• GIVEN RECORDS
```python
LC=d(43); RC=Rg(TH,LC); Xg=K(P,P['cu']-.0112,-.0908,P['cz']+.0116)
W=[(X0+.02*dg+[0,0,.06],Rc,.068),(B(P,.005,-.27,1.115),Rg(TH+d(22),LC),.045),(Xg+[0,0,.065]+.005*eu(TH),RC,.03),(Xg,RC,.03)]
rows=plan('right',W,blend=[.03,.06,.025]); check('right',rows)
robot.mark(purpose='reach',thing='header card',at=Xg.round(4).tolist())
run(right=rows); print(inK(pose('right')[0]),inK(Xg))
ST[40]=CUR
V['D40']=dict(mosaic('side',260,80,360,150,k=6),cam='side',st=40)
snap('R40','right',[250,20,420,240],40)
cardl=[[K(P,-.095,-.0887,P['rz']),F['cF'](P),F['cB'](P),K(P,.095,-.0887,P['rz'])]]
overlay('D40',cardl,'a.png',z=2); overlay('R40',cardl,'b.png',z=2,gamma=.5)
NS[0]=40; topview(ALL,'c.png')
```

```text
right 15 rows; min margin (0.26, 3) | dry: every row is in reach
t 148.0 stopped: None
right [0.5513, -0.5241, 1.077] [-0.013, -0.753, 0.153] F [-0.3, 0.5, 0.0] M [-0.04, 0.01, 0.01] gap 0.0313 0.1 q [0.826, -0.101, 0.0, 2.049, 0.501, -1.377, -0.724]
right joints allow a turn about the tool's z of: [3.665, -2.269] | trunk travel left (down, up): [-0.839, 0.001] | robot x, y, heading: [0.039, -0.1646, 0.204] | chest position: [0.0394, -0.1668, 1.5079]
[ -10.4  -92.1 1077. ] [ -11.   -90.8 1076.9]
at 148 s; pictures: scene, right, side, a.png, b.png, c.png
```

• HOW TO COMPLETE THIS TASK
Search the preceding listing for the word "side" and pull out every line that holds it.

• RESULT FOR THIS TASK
V['D40']=dict(mosaic('side',260,80,360,150,k=6),cam='side',st=40)
at 148 s; pictures: scene, right, side, a.png, b.png, c.png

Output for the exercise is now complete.